German politician (born 1964)

Ruth Christina Margarete Firmenich (born 1964) is a German politician from Bündnis Sahra Wagenknecht. In the 2024 European Parliament election she was elected a Member of the European Parliament (MEP).

== Life ==
Ruth Firmenich was born in Cologne in 1964. She studied political science, American studies and German studies at the University of Bonn from 1988 to 1998.

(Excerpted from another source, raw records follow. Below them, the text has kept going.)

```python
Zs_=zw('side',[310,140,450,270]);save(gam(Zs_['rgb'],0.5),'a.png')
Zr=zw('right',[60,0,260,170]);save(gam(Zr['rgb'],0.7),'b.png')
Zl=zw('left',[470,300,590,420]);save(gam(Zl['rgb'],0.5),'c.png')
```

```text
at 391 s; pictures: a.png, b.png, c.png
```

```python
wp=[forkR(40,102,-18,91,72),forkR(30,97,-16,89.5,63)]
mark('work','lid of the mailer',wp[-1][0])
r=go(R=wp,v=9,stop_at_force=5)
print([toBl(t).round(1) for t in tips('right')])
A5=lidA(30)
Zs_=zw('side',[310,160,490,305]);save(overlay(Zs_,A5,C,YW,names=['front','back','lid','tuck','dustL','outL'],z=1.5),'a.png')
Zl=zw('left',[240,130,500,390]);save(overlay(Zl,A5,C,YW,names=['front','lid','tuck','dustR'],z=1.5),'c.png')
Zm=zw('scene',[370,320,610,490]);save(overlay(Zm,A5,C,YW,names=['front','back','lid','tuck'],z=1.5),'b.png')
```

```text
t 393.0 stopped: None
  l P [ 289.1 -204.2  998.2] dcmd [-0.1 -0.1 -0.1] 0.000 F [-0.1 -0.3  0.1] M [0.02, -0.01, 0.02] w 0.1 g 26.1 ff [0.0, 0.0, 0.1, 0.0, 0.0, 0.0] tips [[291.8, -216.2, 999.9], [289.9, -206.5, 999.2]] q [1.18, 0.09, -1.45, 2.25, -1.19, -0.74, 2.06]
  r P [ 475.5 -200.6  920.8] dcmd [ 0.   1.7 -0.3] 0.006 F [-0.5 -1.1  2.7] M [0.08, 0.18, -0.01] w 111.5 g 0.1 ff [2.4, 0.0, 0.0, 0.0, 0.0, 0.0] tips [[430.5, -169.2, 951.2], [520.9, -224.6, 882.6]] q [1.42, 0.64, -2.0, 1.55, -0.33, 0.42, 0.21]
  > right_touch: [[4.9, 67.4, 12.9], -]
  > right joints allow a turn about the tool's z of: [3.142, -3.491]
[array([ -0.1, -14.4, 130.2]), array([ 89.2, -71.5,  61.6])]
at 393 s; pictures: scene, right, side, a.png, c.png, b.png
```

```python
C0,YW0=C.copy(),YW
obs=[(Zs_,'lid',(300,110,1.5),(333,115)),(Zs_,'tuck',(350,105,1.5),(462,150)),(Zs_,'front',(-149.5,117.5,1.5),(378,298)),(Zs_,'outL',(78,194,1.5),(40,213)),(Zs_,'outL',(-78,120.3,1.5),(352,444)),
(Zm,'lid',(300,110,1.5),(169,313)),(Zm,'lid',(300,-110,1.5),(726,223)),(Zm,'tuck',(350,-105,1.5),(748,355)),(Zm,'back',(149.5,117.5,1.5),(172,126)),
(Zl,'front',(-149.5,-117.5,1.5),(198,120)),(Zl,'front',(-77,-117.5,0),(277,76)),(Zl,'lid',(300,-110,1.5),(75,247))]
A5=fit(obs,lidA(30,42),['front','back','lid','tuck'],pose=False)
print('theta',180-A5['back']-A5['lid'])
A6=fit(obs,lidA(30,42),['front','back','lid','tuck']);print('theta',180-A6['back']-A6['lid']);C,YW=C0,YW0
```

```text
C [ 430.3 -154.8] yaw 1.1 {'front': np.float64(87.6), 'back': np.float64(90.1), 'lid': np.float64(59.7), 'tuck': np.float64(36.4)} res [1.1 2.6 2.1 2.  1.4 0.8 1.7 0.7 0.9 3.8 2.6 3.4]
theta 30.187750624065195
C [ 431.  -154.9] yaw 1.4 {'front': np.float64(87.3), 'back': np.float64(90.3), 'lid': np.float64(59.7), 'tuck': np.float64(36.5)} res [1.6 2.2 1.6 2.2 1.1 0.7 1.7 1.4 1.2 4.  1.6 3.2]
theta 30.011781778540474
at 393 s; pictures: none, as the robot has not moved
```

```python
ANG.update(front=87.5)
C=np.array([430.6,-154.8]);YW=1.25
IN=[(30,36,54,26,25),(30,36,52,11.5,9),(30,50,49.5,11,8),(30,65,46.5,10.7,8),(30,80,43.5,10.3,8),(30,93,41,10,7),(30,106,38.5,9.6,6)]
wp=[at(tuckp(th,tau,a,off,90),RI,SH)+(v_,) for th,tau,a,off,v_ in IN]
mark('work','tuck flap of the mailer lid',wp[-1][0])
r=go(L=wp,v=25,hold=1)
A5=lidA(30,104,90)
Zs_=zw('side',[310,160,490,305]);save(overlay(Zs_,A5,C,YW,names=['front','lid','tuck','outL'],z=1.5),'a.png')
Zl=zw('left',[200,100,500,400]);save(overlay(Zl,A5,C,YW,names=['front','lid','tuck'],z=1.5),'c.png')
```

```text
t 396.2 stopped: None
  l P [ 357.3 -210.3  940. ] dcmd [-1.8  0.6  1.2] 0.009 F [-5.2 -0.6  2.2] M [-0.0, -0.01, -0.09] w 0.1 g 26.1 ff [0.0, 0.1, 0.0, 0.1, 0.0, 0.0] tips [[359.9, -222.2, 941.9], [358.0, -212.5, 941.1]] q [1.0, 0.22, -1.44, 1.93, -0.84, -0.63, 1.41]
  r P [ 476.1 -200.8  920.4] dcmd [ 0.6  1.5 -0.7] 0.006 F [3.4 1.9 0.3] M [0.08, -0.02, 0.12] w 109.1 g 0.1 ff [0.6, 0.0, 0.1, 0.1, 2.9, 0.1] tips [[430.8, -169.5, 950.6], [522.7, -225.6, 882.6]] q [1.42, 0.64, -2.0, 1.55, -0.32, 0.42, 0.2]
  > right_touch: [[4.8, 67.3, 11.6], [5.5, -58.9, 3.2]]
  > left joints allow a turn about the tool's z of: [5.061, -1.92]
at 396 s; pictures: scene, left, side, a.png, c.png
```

From 1995 to 1998 she worked as an assistant to Steffen Tippach, and from 1998 to 2000 as a research assistant to Fred Gebhardt. From 2000 to 2002 she worked as a human rights and Europe advisor for the Party of Democratic Socialism. From 2003 to 2004 she was a research assistant to MEP Feleknas Uca. She was president of the European Parliament Assistants Association (EPAA). Since 2004, Firmenich has worked for Sahra Wagenknecht, initially as a research assistant and since 2009 as head of her Bundestag office in Berlin. From 2012 she was an executive officer, a member of the federal committee until 2016 and a member of the federal executive board of Die Linke until 2018.

In the European elections in 2009 and 2014, she ran unsuccessfully as a candidate for the Die Linke on list position 13. In 2024, she left Die Linke and became a founding member of the Bündnis Sahra Wagenknecht. In the 2024 European elections, Firmenich was elected to the European Parliament as fourth place on BSW's list.